= Parker baronets of Shenstone Lodge (1844) =

Escutcheon of the Parker baronets of Shenstone Lodge

The Parker baronetcy, of Shenstone Lodge in the County of Stafford, was created in the Baronetage of the United Kingdom on 18 December 1844 for the naval officer Sir William Parker. He commanded British naval forces in the First Opium War.

==Parker baronets, of Shenstone Lodge (1844)==
- Admiral Sir William Parker, GCB, 1st Baronet (1781–1866)
- Sir William Biddulph Parker, 2nd Baronet (1824–1902)
- Sir William Lorenzo Parker, OBE, 3rd Baronet (1889–1971), Olympic medallist 1912 for rowing.
- Sir William Alan Parker, 4th Baronet (1916–1990)
- Sir William Peter Brian Parker, 5th Baronet (born 1950).

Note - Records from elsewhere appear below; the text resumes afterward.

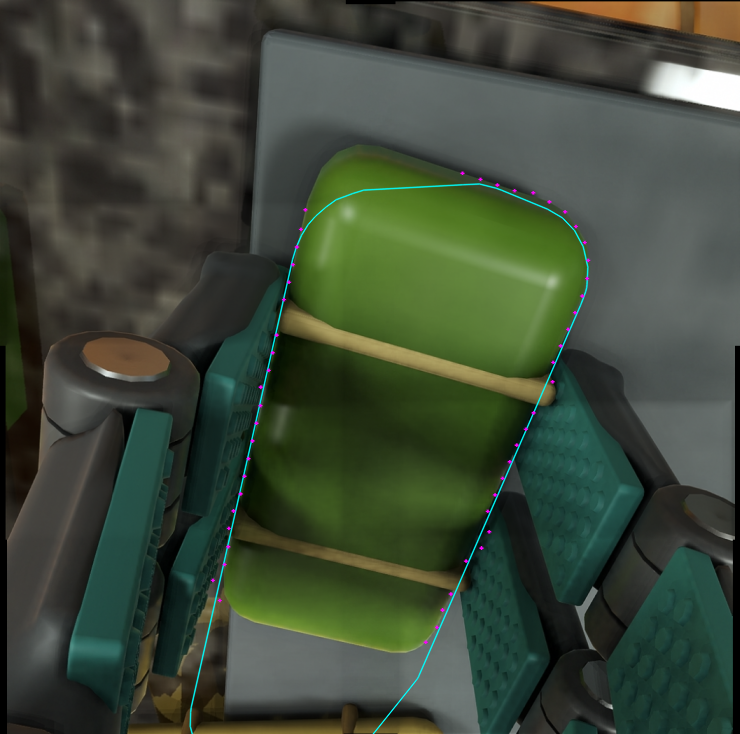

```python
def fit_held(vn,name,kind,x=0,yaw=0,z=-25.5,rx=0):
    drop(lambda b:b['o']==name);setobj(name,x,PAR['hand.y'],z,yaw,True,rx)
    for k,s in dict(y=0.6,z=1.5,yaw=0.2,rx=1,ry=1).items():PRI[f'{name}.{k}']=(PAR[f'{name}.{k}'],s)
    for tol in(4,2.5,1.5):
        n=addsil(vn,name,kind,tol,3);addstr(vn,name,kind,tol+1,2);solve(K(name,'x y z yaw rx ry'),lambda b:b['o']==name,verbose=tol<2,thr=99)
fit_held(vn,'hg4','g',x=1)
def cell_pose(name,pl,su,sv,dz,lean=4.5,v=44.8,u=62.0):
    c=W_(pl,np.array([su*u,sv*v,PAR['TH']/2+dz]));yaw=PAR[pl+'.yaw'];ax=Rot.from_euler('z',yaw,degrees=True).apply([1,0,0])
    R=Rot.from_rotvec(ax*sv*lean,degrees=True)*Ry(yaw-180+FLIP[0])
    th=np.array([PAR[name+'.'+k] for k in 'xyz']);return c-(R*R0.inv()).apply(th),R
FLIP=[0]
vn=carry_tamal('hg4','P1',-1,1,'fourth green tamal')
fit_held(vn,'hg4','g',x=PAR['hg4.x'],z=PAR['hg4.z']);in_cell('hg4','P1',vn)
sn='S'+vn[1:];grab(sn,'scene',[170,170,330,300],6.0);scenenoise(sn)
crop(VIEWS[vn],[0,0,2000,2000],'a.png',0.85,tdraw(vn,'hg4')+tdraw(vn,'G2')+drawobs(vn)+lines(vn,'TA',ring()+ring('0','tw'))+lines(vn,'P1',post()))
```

The heir presumptive to the baronetcy is Timothy John Parker (born 1959), cousin to the 5th Baronet.

==Extended family==
Sir Thomas Parker, grandfather of the 1st Baronet, was Lord Chief Baron of the Exchequer. George Parker (1827–1904), second son of the 1st Baronet, was an Admiral in the Royal Navy.